There are interesting discourses on all three aspects in several judgments of Indian and foreign courts which may be imaginatively edited and presented for teaching and discussion. A purely theoretical approach with text book materials is inadequate for the purpose of attaining the objects intended to be achieved by teaching the subject. It is important that the trainees understand the undemocratic nature of judicial process and the need for care and caution in the application of judicial review against democratic decision-making processes. This is a task indeed far more challenging than any other judicial function in a democracy. Judicial restraint and judicial activism will have to be understood in proper context lest the judge should fall in the trap of either obstructing policy or enunciating policy both of which do not bring credit to the judiciary.

13.8.6(2)(b) Judicial Process : Role of a Judge in Adversarial Adjudication

Understanding the nature, scope and limitations of the judicial process is part of the training of a judge.

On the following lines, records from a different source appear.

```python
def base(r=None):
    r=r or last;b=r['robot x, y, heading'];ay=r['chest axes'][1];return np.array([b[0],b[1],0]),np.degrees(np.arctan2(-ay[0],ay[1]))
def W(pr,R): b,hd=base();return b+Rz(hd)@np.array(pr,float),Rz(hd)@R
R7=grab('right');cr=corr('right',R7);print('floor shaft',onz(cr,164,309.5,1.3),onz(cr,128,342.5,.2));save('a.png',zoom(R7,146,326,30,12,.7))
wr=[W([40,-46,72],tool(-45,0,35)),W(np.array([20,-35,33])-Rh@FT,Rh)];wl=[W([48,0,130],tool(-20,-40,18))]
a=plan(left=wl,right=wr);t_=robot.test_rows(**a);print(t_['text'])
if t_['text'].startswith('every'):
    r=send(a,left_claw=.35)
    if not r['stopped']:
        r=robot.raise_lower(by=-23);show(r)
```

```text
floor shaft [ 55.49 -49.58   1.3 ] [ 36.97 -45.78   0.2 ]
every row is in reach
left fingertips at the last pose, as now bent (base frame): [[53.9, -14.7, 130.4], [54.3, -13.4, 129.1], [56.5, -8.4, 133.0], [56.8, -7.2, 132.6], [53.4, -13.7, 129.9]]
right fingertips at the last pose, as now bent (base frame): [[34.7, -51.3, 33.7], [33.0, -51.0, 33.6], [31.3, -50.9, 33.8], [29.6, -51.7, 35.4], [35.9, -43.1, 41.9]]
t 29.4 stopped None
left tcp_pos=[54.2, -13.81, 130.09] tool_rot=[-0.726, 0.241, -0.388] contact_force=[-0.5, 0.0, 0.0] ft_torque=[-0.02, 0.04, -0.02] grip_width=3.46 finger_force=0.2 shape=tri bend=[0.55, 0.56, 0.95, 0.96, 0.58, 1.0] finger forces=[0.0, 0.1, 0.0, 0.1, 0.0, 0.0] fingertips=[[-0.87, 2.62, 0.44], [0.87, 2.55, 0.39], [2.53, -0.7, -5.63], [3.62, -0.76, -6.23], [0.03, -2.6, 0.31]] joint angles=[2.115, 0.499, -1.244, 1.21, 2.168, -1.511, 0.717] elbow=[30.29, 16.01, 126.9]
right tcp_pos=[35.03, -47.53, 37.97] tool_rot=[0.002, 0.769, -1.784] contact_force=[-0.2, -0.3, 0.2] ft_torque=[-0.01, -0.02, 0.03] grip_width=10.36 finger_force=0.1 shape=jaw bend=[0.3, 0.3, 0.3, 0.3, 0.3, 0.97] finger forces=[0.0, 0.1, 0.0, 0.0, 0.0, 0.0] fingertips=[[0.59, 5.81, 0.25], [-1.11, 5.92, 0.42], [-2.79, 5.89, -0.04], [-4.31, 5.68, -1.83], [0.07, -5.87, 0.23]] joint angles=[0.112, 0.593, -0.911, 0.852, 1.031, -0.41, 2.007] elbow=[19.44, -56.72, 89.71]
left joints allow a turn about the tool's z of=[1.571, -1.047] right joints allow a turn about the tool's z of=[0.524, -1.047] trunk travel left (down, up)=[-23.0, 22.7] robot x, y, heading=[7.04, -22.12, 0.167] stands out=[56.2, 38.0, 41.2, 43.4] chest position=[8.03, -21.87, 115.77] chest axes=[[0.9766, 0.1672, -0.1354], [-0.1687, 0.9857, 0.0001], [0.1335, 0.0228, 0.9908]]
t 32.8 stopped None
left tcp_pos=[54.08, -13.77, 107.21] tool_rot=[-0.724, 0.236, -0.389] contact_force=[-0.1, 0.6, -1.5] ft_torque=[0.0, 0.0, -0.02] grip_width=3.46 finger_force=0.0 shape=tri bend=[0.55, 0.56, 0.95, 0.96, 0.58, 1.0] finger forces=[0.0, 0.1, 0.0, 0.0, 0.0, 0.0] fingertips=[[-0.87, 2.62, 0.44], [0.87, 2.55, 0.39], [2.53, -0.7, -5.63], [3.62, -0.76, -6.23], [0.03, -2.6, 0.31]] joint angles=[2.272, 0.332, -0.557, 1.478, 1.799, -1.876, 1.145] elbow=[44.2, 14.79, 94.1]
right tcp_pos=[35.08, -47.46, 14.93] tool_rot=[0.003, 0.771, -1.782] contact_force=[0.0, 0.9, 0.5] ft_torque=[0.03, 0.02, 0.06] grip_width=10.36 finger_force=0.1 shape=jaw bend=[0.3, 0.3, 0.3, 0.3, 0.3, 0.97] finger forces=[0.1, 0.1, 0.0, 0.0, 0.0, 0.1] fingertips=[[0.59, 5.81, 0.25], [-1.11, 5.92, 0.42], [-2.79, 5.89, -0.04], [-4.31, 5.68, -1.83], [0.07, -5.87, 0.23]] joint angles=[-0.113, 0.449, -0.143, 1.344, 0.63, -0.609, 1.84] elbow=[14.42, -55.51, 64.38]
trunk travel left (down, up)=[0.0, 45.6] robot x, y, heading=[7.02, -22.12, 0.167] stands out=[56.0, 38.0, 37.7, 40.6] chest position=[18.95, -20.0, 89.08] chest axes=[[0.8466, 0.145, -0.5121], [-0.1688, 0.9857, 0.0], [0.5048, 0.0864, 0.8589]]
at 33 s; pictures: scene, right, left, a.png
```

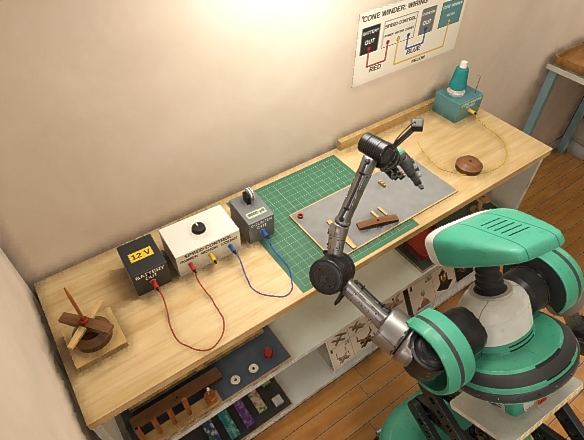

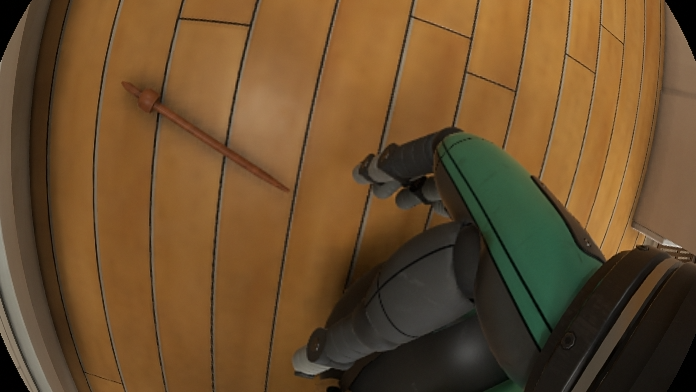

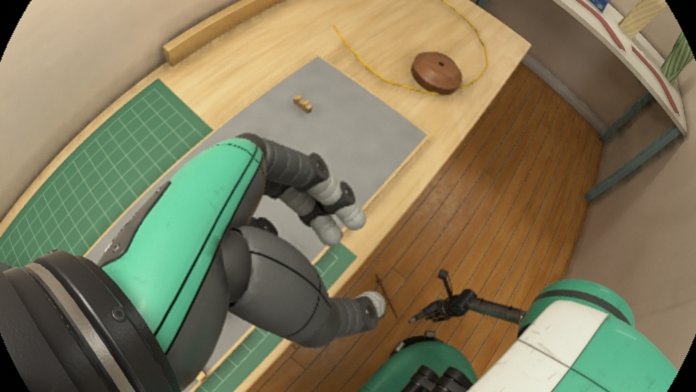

Judicial process in an adversarial setting structured by written rules of procedure and evidence pre-supposes a fair, independent judge endowed with a lot of patience and common sense even during trying circumstances. There are different actors playing different roles in the court and the judge is supposed to regulate the show according to the rules of the game. In the process he is to be not only fair and impartial, but seen to be so by the parties whose lives and liberties are at stake. There are active and activist judges as there are restrained and passive judges. Judicial methods are varied and complex accommodating judges of all types and providing dynamism to the judicial process without compromising the integrity of the process itself. Thus, by understanding judicial process, both in theory and practice, the trainee will learn the elements which go in the making of a good judge. This subject should aim to give the trainee maximum of knowledge and skills, attitudes and approaches which can be a resource in judging. Biographical notes of judges can be useful material for study and reflection.

Judicial discretion is a source of judicial power which can add dignity and authority to the court while serving the cause of justice. At the same time, improper use of discretionary powers can undermine the integrity and respect attached to judicial office without which judges cannot function effectively. It is therefore important that this course gives instruction on the use and abuse of judicial discretion particularly in relation to dealing with interim applications and orders. Preparation for hearing of a case can help a great deal in court during trial.

Managing examination and cross-examination of witnesses in a professional manner is both an art and a science which can be cultivated by a conscientious judge. To be a master of the proceedings in court, the judge ought to know when to intervene and when not, where to stop the lawyer and how to achieve intended results without jeopardising the reputation for fairness and avoiding conflicts with arguing counsel.

There are differing views on whether a judge is to be only an umpire or can assume the role of an active player in adversarial trial proceedings. The law seems to provide scope for both the roles within parameters (see for example Order X CPC, 313 CrPC, examination of court witnesses). To be able to learn and practice such roles, the trainee judge has to study a whole lot of theory of judicial roles and interrogate assumptions and strategies in diverse circumstances. While this course will provide the occasion for such an exercise, he should be able to put to test such knowledges while on placement training as an understudy with experienced judges. In short, the teaching of this subject is partly in the classroom setting and partly in the field situation.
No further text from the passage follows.